The Hong Kong Cavaliers Have No Personality
We're told that the Hong Kong Cavaliers are interesting people... I think. I can't really tell. Since the characters are never really introduced in any sort of meaningful way, and we're not given too much more about their lives other than their names and their clothes, they seem to vanish into the background really quickly. They move as a cloud, occupying the space behind the villains the way the set does. I can't remember anything significant they add the the story. Only Jeff Goldblum offers anything unique, and he doesn't have much by way of competition.
It's Incoherent
Seriously, this film is impossible to follow. Not that I want every film to follow the beats of Screenplay 101, but basic story structure, a sense of pacing, and a general narrative thrust would have helped. This film is a mess from start to finish, hastily introducing characters, never establishing much of the film's universe, and refusing to divulge any plot beat with anything approaching a moment's clarity. I had to watch this film numerous times before I felt like I understood what was going on. The screenwriter clearly had a lot on his mind, but he failed to walk us through on the screen.
It Feels Incomplete
To expand upon the previous thought, this movie feels incomplete. I feel like the filmmakers had a solid handle on the Buckaroo Banzai mythology, but not storytelling. It's like listening to a 13-year-old describe his favorite comic book; he knows all the terminology, but forgets to put anything in context for the uninitiated. As such, Buckaroo Banzai , for all its appealing weirdness, feels like the highlights of a much longer film.
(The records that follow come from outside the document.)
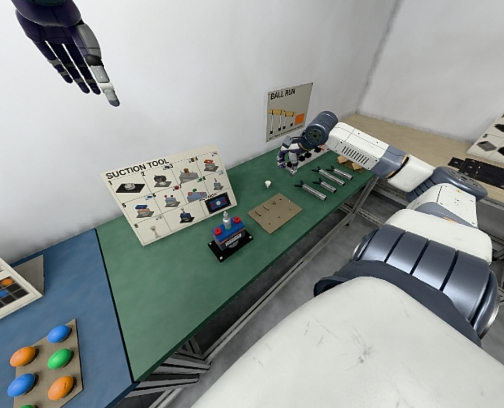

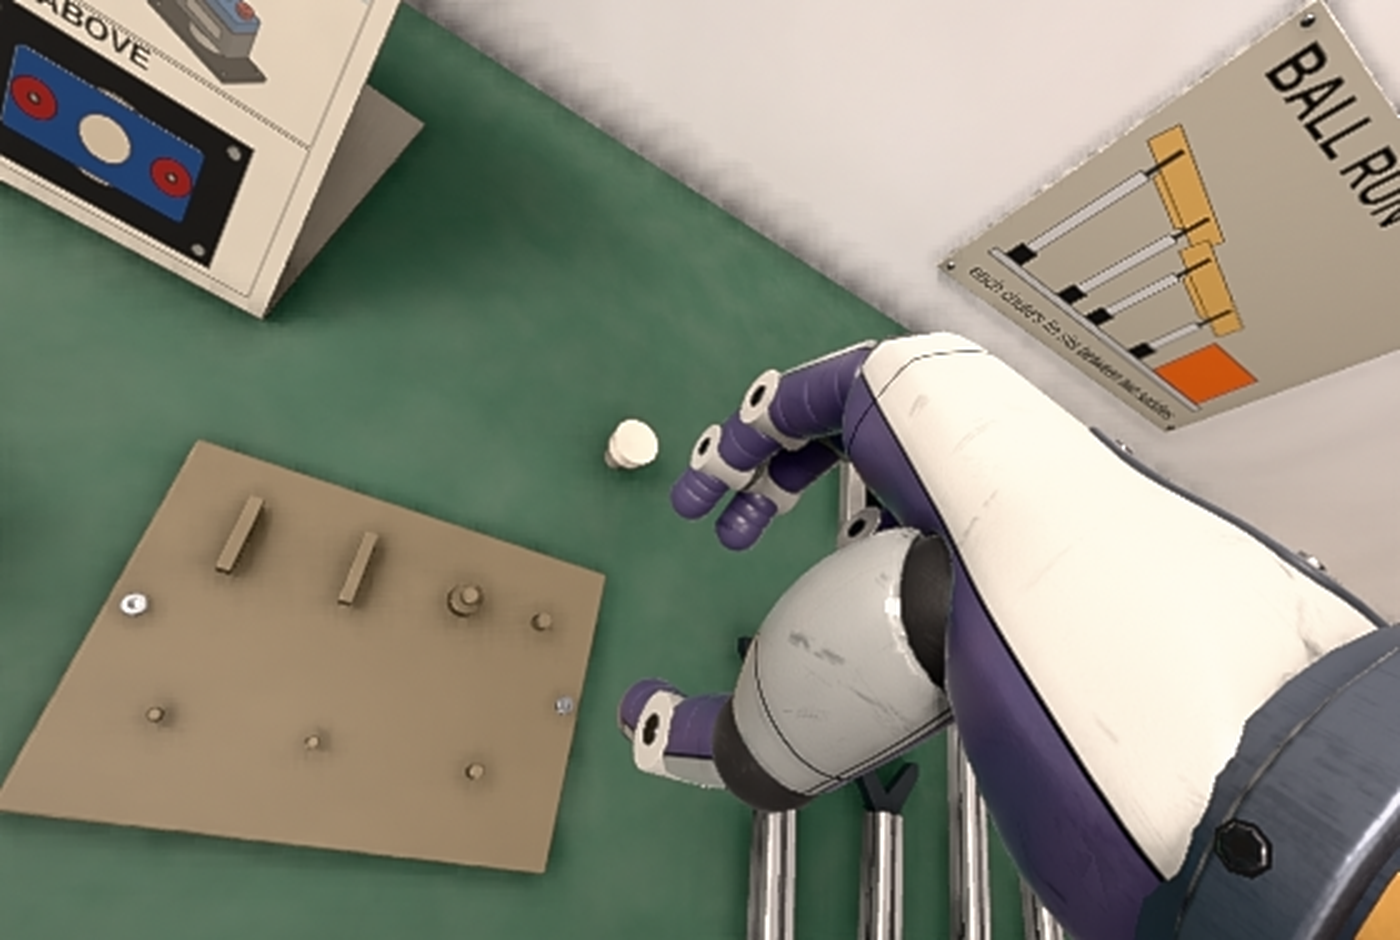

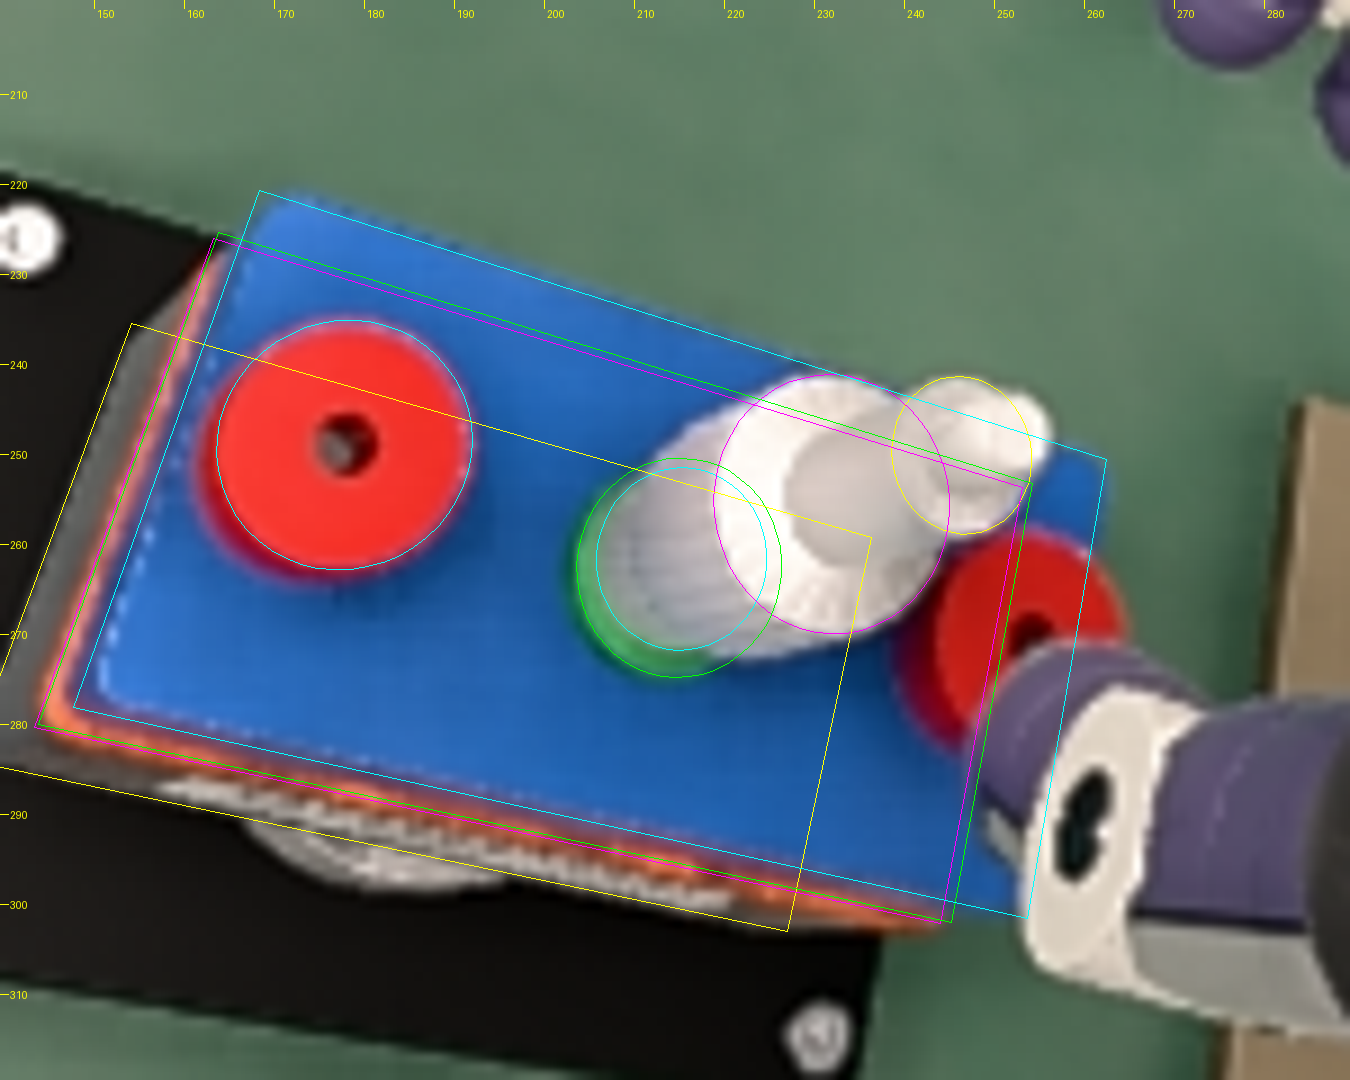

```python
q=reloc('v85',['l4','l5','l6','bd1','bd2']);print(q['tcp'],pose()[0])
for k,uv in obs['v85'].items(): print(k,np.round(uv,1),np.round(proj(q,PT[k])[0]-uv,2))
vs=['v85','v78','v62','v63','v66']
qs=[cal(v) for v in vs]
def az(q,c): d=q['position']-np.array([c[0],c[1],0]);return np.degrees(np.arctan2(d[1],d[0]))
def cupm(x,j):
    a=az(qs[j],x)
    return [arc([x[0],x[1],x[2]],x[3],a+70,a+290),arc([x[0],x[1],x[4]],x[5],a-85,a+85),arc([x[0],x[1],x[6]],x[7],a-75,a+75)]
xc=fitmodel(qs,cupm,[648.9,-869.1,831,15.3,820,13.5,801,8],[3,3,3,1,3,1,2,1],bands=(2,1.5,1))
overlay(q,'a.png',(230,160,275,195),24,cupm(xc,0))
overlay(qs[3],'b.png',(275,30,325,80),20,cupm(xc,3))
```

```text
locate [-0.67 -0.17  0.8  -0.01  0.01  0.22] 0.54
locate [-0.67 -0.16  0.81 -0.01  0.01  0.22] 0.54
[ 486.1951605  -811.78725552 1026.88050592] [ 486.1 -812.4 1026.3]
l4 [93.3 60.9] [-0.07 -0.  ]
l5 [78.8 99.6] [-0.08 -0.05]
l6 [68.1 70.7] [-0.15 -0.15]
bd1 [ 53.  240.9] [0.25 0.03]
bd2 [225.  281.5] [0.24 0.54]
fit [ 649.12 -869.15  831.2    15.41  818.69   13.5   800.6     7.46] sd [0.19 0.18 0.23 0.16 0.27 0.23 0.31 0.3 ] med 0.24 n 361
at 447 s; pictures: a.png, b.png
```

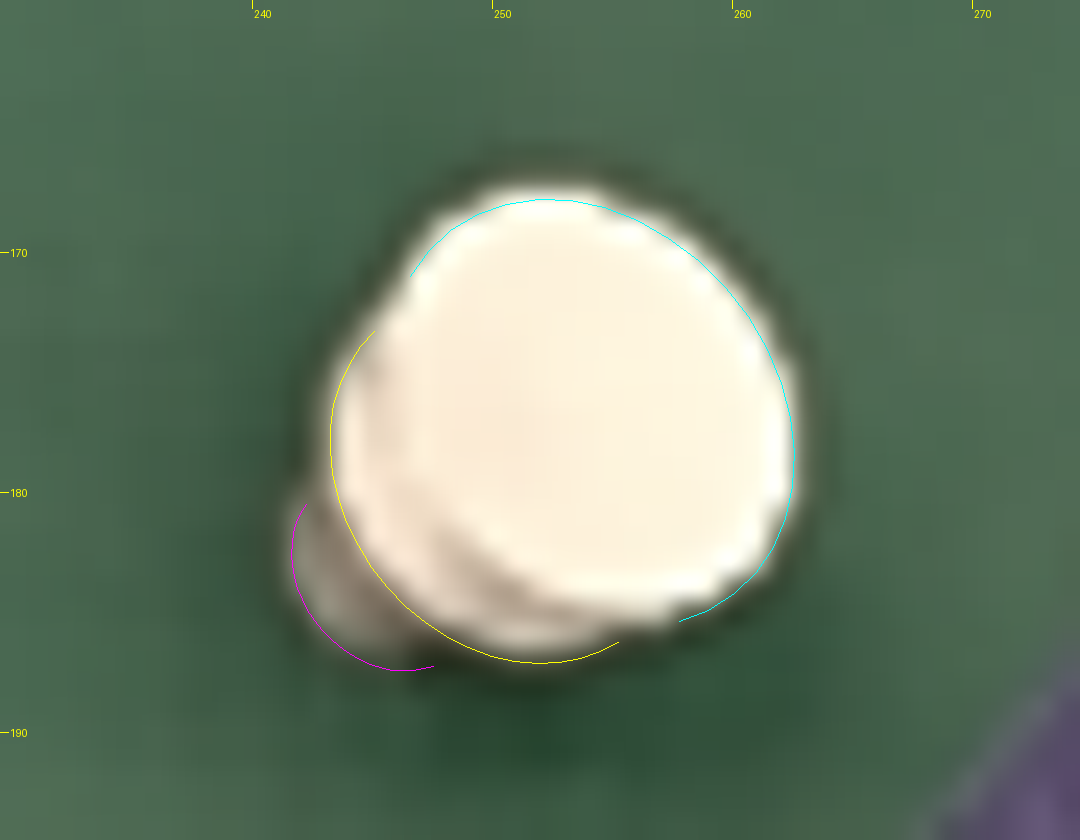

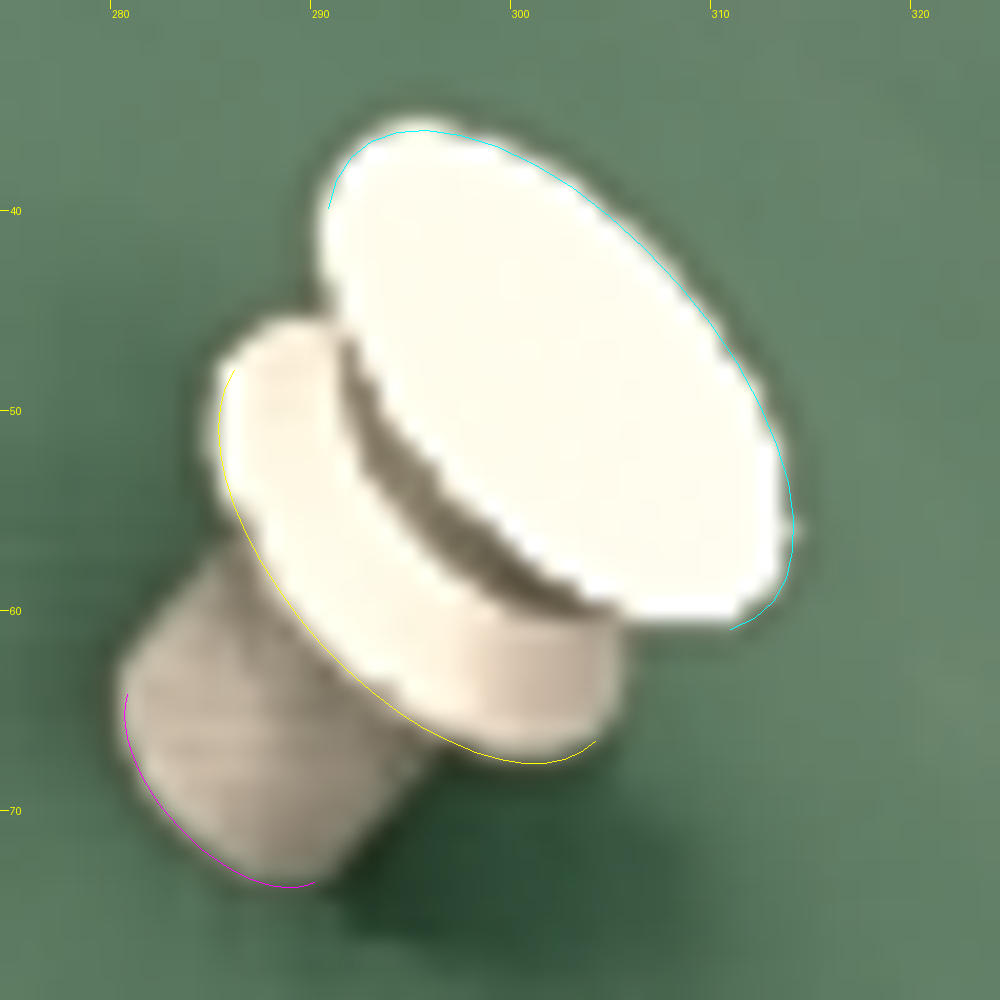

Only the parts we're missing are the parts with all the exposition and character work.
It's Never Truly Funny
For a film about a rock star neurosurgeon fighting off Red Lectroids from the 8th dimension, Buckaroo Banzai is strangely inert. This is the type of story that requires a madcap pace, a slapstick energy, and a ballsy form of Pythonesque chaos. But it's not. Since the story is so incoherent, and the characters so vague, the jokes never build up to a head of steam. The punchlines never land. The most one can say is that the film offers a few limp chuckles. But there is not one single big laugh in the entire film.